A study of sleep in the European blackbird

Abstract

Sleep states in the blackbird, Turdus merula, were determined by recording the electroencephalogram (EEG), electrooculogram (EOG), electromyogram (EMG), and heart rate (HR), and from behavioral observations and responses to auditory stimulation by natural calls. The presence of changes in slow wave activity was determined from the power spectra of the EEG. Spectral power density in the 0.5–4.0 Hz band during slow wave sleep (SWS) attained highest values in the first part of the night, then declined.
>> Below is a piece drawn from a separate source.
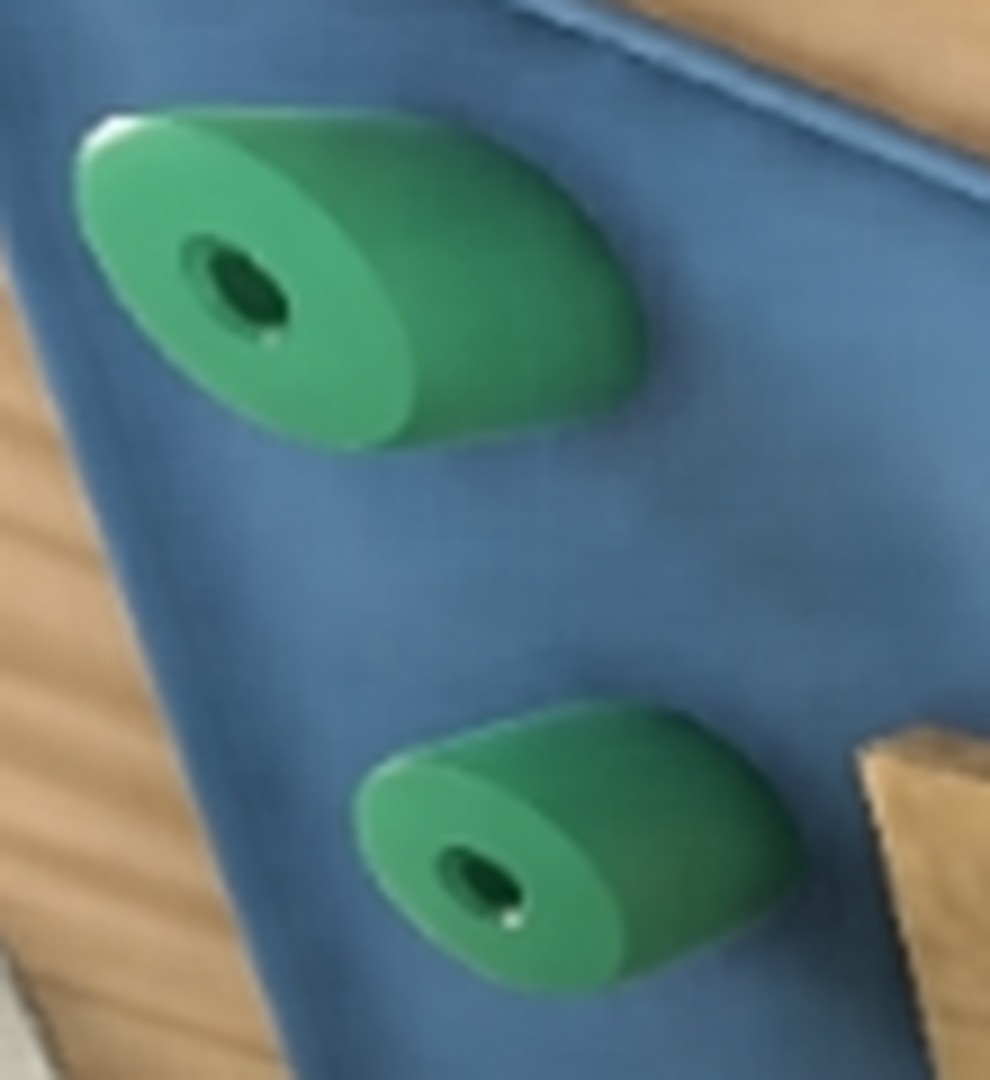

This trend in EEG spectra, which occurred across the night, probably reflects a homeostatic process strikingly similar to that observed in mammals. The reactivity to natural calls during SWS episodes also decreased across the night. Episodes of interhemispheric EEG asymmetry, which typically lasted from 2 to 4 s, occurred when birds displayed the front sleep posture and they constituted 140–200 s of each night. Unihemispheric sleep episodes probably result from unilateral activation of the visual system, and they could be considered as an evolutionary adaptation. HR was highest in wakefulness and lower in sleep but, due to large variability, reliable discrimination between sleep and wakefulness could not be made. Comparison of the blackbird's behavior during 4 different nights revealed a strong effect of the first night on sleeping behavior. A significant reduction in back sleep posture occurred during the baseline night, when lead wires were connected.